Louisiana fast tracks a statewide HIE

By Heather Hayes
11:12 AM

The Office of the National Coordinator for Health Information Technology has approved the Louisiana Health Care Quality Forum's (LHCQF) strategic and operational plan for the Louisiana Health Information Exchange (LaHIE), paving the way for the organization to move forward quickly in its efforts to develop a statewide health information network.

The LHCQF, a non-profit entity that is the state's point organization for initiatives to improve health care quality, received a $10.6 million federal grant through the HITECH Act in March 2010, as well as a grant to run the state's regional extension center.

LHCQF issued a request for proposal in December so, with the ONC's go-ahead, officials are now free to pursue the original implementation schedule. Jenny Smith, HIE program manager for LHCQF, said that she and other officials have already begun reviewing proposals and will select a vendor and a technical infrastructure by mid-April and begin building the new system in May.

The overarching technology model for the LaHIE is decentralized and will leverage existing HIEs, including the Louisiana Rural Health Information Exchange (LaRHIX) and the Louisiana Southwest Health Information Exchange (LaSWIX), Medicaid systems and numerous hospital, provider group and public health IT initiatives.

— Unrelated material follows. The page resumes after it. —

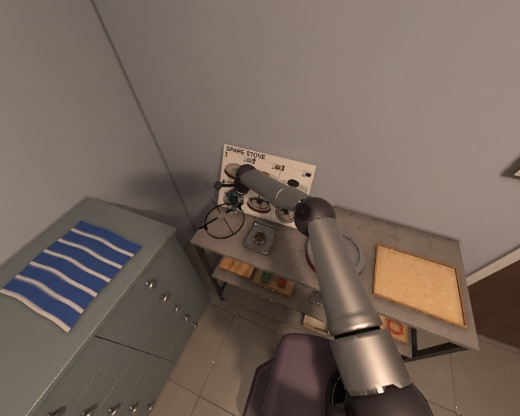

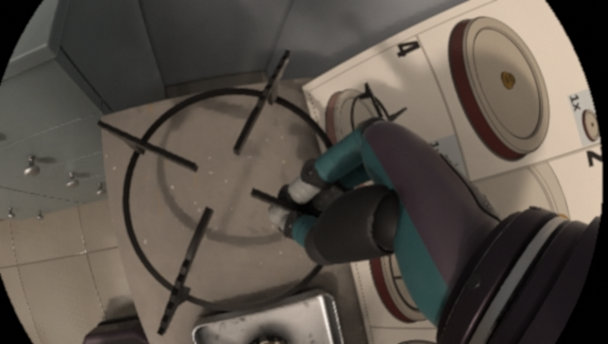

"We have included representatives of key stakeholders across the state to make sure that we build upon efforts that are already in place," Smith said. "We will leverage what we can and we won't replace anything that doesn't need to be replaced."

Smith noted that the LHCQF is open to technology solutions and ideas from vendors, but the LaHIE will initially include four key components: a master patient index, a record locater service, a provider directory and an enterprise service bus (ESB) to facilitate secure messaging in a standard data format.

The rollout will occur in phases over time, Smith said. The initial work will focus on the development of short-term use cases involving secure point-to-point messaging to help providers achieve meaningful use quickly and on the creation of an Emergency Department Visit Registry.

The latter, which will be implemented by the end of September, will exchange a subset of Admit, Discharge and Transfer (ADT) data.

"Hospitals will be able to immediately identify who the patient was, where they've been recently and what their chief complaint is," Smith explained. "It's considered most valuable to hospitals in urban settings" because, unlike in rural areas, patients have the option of being seen in several nearby emergency departments.

The LaHIE, including a fully developed master patient index and provider directory, is expected to go live in mid-2012. Beyond that, the HIE will evolve to also feature clinical decision support tools and consumer-facing applications, such as personal health records (PHRs).

Currently, Louisiana has an electronic health record (EHR) adoption rate of 17 percent, but Smith says that LHCQF officials are confident that those numbers will increase at a significant rate now that the LaHIE is on its way to reality.

"We're in a very unique position because we're not only managing the creation of the state's HIE, we're also running the Regional Extension Center for Louisiana and assisting providers with EHR purchases and implementation," she said. "So it will be very easy to coordinate and align those efforts."

"When my counterpart is out in physician offices getting them up to speed on EHRs and achieving meaningful use, there will be very easy handoff to then say, "˜Okay, now you're at a point where you can begin exchanging information and connecting to the LaHIE," Smith said. "That will be a major advantage to everyone's efforts."